Mozart en Dowton Abbey

El Festival de Salzburgo sitúa ‘Las bodas de Fígaro’ en una mansión inglesa a comienzos del siglo XX con guiños a la serie televisiva. Este jueves se exhibe en los cines Van Gogh

Javier Heras
08/11/2018
 Actualizado a 12/09/2019
‘Las bodas de Fígaro’ en una imagen del la representación llevada a cabo en 2015 en el Festival de Salzburgo. | RUTH WALZ
‘Las bodas de Fígaro’ en una imagen del la representación llevada a cabo en 2015 en el Festival de Salzburgo. | RUTH WALZ
Salzburgo marca el listón en lo que a Mozart se refiere. La patria del compositor acoge desde 1920 uno de los festivales de mayor prestigio mundial. Solo aquí, ‘Las bodas de Fígaro’ se ha representado en más de 250 ocasiones y una veintena de producciones distintas. La última la firma el veterano dramaturgo alemán Sven-Eric Bechtolf, codirector del certamen, que ubica la acción en una mansión señorial inglesa de principios del siglo XX, inspirada en la serie ‘Downton Abbey’. Nobles y sirvientes viven separados: los primeros, en el piso superior; los segundos, en el inferior, como los Bellamy en ‘Arriba y abajo’.

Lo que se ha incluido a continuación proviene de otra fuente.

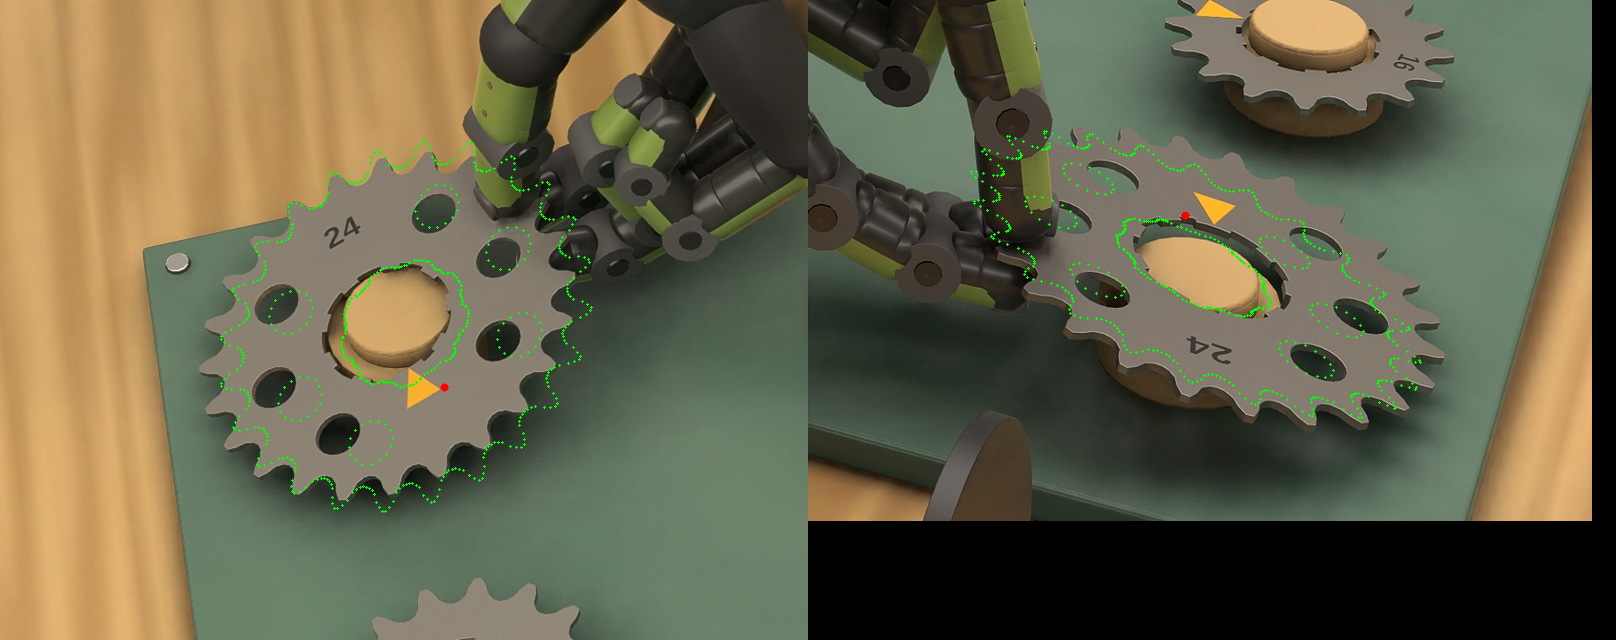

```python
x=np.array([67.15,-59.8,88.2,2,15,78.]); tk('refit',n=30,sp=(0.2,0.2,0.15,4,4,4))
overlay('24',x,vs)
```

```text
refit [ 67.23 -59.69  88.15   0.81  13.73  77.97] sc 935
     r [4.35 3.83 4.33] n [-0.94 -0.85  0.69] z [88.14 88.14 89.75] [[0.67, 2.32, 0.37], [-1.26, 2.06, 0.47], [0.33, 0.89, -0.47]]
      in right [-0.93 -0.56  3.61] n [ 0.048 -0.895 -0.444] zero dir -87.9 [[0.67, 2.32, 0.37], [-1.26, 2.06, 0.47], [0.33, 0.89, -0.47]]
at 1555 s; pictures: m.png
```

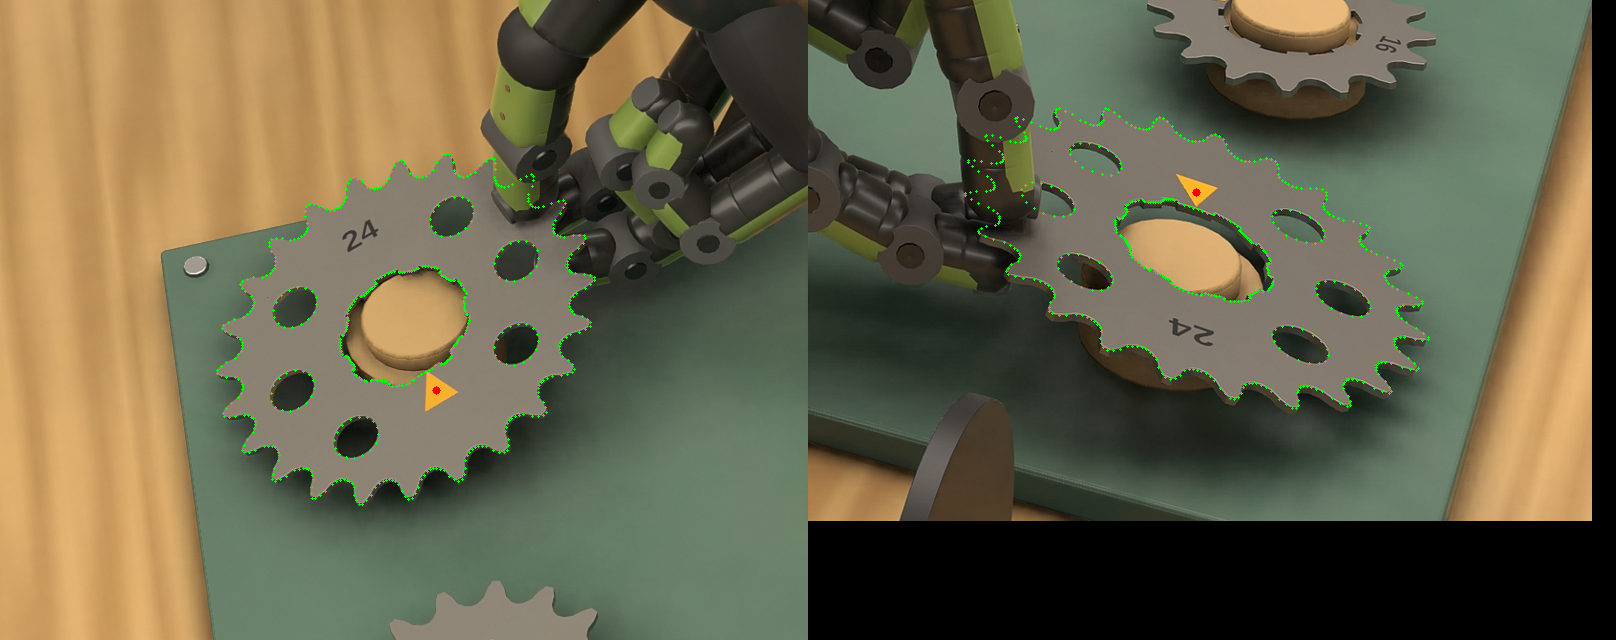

En lo musical, difícil apuntar más alto. Al frente de la Filarmónica de Viena, el israelí Dan Ettinger, titular en Tokio y Mannheim y protegido de Barenboim. Reputado clavecinista, dirige desde el fortepiano, con el cual acompaña los recitativos. Ya ha triunfado con Figaro en Múnich o el Metropolitan de Nueva York. En cuanto al reparto, valores seguros como el carismático italiano Luca Pisaroni, la soprano alemana Anett Fritsch y el barítono zaragozano Carlos Chausson, curtido en los papeles bufos desde que debutara en San Diego en los 70. La ópera se podrá ver en versión grabada en Cines Van Gogh este jueves a las 20:00 horas.

‘Las bodas de Fígaro’ es una favorita del público desde el primer día… o casi. El estreno en Viena en 1786 fue tibio (apenas nueve funciones), pero al año siguiente en Praga, con el propio compositor a la batuta, despertó fervor. Tanto, que el Emperador limitó por decreto el número de bises que podían pedirse, ya que las veladas se eternizaban.

Mozart, en su primer trabajo como hombre libre –sin encargos de por medio, tras su despido del arzobispado–, parecía destinado a leer a Beaumarchais. El autor había publicado dos años antes la pieza teatral ‘Le mariage de Figaro ou La Folle journée’, vodevil de enredo sobre un criado que se rebela cuando su señor intenta seducir a su prometida. Fue un taquillazo en Francia (encadenó 68 funciones en el Théâtre Français de París), pero se censuró en Austria por su tono revolucionario: el aristócrata es el personaje negativo, y tiene mucho que aprender de sus vasallos en asuntos de moral. Beaumarchais criticaba la sociedad feudal con conocimiento de causa: él había ascendido desde una familia humilde de relojeros hasta lograr apellido nobiliario. Y todo gracias a sus habilidades como orador y músico. Como él, Fígaro –el protagonista– triunfa por su ingenio, tenacidad y conciencia burguesa. Su nombre nos sonará, como el de Almaviva o Basilio, de ‘El barbero de Sevilla’, de Rossini, basada en otra obra del francés.

A partir de ese texto, Mozart elaboró en solo seis semanas un dramma giocoso que contiene sus temas favoritos -el paso del tiempo, la (in)fidelidad, la comprensión- y que sorteó la censura pese a denunciar las desigualdades. ¿Cómo? Su libretista, Lorenzo da Ponte, era el poeta oficial de la Corte, y convenció a la corona de que nadie comprendería el contenido, al ser cantado y en italiano. La dupla Mozart-Da Ponte dio lugar a otras dos obras maestras: ‘Don Giovanni’ y ‘Così fan tutte’.

La sublime partitura, festín de melodías imborrables (como el dueto de la carta, ‘Sull’aria’, que sonaba en la prisión de ‘Cadena perpetua’), consigue describir toda la paleta de emociones humanas: el deseo, los celos, la nostalgia, la ira… También caracteriza psicológicamente a los personajes, como el paje Cherubino, un adolescente en pleno despertar sexual: su armonía inestable y sus bruscas modulaciones simbolizan las hormonas en ebullición.

Desde la contagiosa obertura, nos deslumbra la orquestación, la finura, la sensibilidad, el buen gusto. Pese a su apariencia simple, «cada número es un milagro», escribió Brahms. Nada suena forzado, y hasta las estructuras más complicadas se desarrollan con fluidez y precisión, como el insuperable desenlace del Acto II, que crece de dúo al sexteto.